Music

Iceland’s BSÍ do group therapy sessions at 157 beats per minute

BSÍ’s latest singles are so good that they have forced me to write my first review since February.

Iceland’s BSÍ do group therapy sessions at 157 beats per minute

In September 2021, Sonic PR emailed Felix Music asking if we wanted to interview Icelandic duo BSÍ and have press-tickets to their debut London show. The pop-duo had just released their debut album in May, made up of two EPs: Sometimes depressed… but always antifascist. I ignored the email.

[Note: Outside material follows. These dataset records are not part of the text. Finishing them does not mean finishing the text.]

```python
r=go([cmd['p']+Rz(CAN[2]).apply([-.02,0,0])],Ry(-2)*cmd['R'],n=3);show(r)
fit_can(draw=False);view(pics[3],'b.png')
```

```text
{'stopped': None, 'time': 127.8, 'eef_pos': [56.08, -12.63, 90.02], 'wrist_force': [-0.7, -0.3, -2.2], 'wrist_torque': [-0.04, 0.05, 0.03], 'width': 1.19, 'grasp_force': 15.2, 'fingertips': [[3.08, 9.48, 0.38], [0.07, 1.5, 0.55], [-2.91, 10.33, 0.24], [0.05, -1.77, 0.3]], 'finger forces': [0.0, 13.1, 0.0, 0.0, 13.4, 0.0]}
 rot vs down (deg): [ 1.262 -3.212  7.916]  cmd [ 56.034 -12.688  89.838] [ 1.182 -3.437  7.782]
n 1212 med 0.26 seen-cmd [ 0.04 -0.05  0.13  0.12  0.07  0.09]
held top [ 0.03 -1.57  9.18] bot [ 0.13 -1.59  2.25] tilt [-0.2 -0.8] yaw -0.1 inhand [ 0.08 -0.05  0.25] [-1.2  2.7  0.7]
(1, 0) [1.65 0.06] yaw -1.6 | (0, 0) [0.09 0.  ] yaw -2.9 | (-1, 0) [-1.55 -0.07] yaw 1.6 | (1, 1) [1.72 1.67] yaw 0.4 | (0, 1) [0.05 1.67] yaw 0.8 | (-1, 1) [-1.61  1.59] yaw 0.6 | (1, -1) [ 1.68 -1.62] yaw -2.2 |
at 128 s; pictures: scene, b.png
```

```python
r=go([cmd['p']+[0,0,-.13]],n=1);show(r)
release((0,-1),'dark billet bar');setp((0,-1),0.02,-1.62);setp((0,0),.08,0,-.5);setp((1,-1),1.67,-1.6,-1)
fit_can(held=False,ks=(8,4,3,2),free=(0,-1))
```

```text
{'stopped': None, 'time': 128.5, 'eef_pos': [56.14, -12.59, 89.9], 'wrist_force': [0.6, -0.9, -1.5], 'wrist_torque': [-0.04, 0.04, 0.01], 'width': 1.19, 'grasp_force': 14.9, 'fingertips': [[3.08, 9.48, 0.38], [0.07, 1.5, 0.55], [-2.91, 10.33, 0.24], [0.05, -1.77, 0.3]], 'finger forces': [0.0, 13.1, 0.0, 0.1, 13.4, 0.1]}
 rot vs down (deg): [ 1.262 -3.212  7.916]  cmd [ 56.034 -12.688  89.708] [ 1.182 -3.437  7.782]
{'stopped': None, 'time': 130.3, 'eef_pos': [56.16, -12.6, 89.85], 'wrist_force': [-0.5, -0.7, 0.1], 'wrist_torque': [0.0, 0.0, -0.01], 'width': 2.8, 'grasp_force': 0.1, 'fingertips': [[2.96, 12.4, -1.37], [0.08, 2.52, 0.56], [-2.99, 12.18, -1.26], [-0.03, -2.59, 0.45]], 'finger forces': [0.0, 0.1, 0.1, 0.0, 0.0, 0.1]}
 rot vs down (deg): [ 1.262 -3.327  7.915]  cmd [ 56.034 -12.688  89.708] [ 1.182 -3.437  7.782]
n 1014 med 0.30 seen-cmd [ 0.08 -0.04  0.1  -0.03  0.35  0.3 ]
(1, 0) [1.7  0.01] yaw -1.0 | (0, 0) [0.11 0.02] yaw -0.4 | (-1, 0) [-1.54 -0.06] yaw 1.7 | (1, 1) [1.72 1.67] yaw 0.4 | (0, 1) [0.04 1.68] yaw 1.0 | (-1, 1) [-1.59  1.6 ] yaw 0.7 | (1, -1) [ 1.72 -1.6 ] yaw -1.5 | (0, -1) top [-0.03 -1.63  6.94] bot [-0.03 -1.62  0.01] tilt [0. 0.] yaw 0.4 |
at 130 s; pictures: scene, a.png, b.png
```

A month later, I was looking for something new to listen to (as a pretentious music journalist, I derive most of my life satisfaction from finding new music to get a small dopamine rush when I put it on the aux and somebody asks for a track ID). I remembered this album, and decided to give it a try. Within weeks, I had listened to it so many times that BSÍ were on my 2021 Spotify Wrapped. I was truly ecstatic when I was walking home on Wednesday and saw that the duo had released a two-side on 28th April titled Relax, Blabla, featuring two new singles, ‘Jelly Belly’ and ‘New Moon’.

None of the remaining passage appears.